Speaker of the Parliament
- In office December 1987 – June 1991
- Preceded by: Frederick Karlomuana Timakata
- Succeeded by: Tele Taun

Personal details
- Born: July 24, 1944 Aoba Island
- Died: 1998 Aoba Island
- Party: Vanua'aku Pati
- Other political affiliations: People's Democratic Party

= Onneyn Tahi =

Vanuatuan politician

Onneyn Morris Tahi (24 July 1944 – 1998) was a Vanuatuan politician.

== Biography ==
Tahi was born on 24 July 1944 in the small town of Losingoiburie on Aoba Island. Shortly thereafter, he moved to his father's village Lovuietu, where his father owned a shop, bakery, and copra processing shed. He attended the Tavolala Village School, the Holy Trinity School, and the Aobabalu School.

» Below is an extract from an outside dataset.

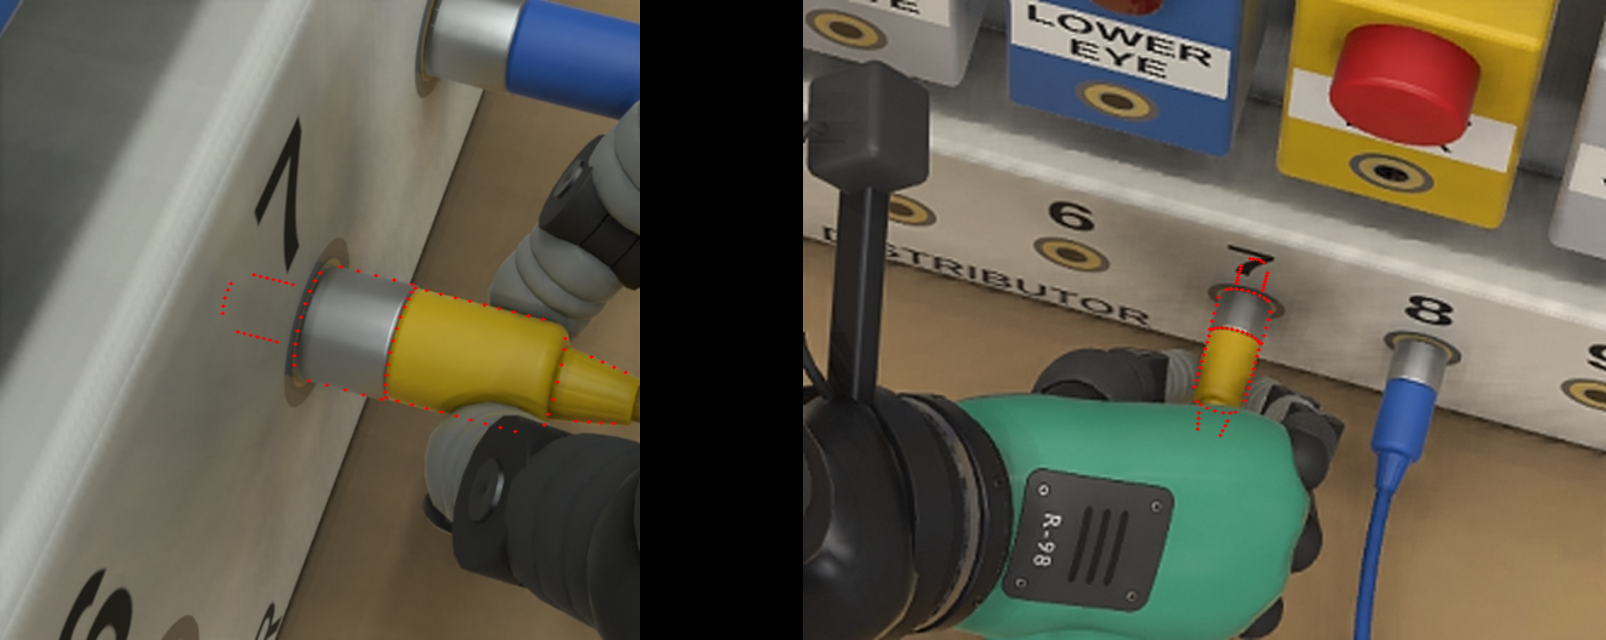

After some years in civil service, Tahi entered politics in 1979 when he ran for and won a seat on the Aoba Islands Subcommittee. He represented Ambae constituency in Parliament from 1980 to 1995. In 1993, he was given the ministerial portfolio of education and sports. Tahi was the speaker of the Parliament from 1987 to 1991. He briefly served as acting president of Vanuatu in January 1991 after Ati George Sokomanu was removed from Office by the Electoral College due to gross misconduct. Tahi was named Minister of Agriculture in 1991. He began to see some opposition due to a perceived failure to initiate projects in his constituency. He was Minister of Finance in 1992.

In 1994, he was one of the founding members of the People's Democratic Party. He returned to the Vanua'aku Pati in 1997. In the lead up to the 1998 parliamentary elections, Tahi was killed in a car crash.